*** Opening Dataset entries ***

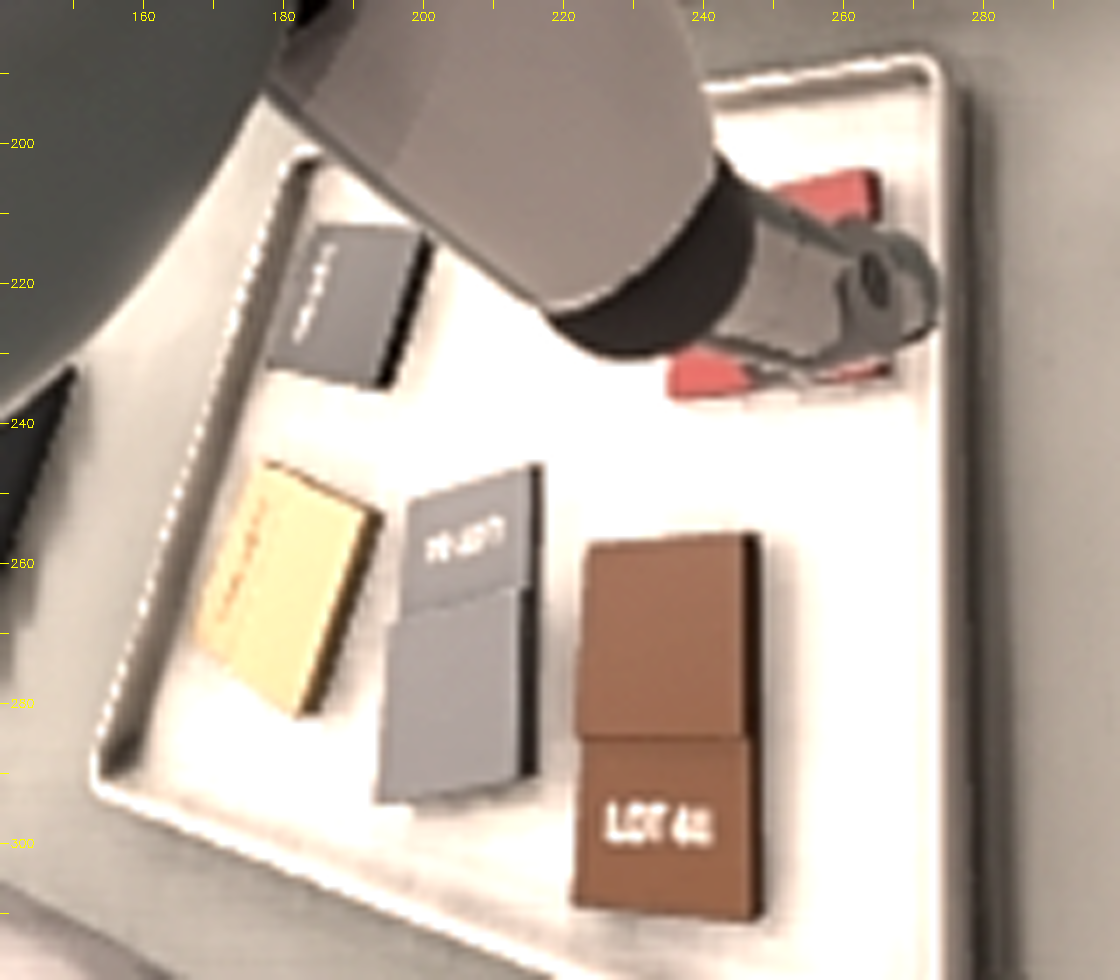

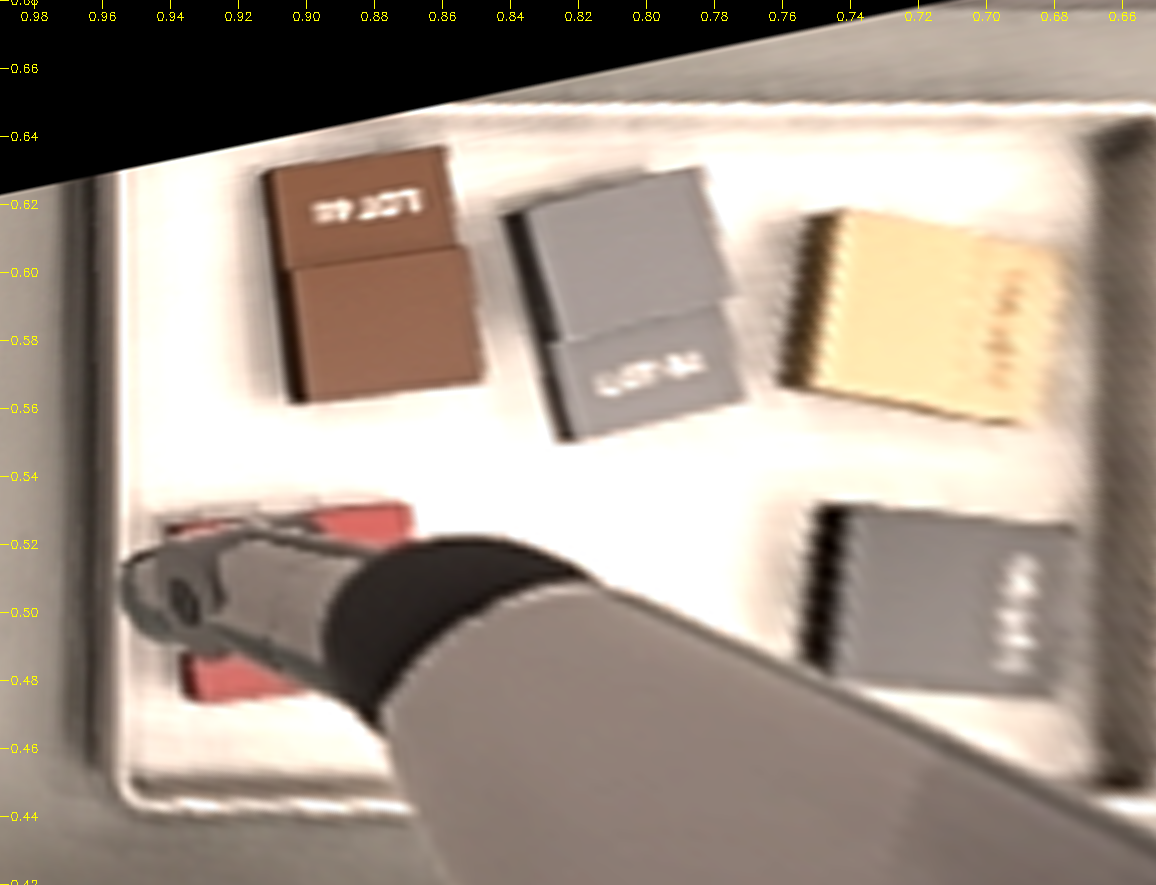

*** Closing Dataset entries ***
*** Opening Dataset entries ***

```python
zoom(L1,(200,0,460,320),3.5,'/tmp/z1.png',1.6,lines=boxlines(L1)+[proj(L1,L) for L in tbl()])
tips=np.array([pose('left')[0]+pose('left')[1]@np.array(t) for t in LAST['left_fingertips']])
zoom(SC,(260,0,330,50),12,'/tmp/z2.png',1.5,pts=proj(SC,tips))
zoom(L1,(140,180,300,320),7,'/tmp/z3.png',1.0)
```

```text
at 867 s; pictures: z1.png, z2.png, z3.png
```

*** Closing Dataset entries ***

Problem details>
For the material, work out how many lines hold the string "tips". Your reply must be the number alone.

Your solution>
2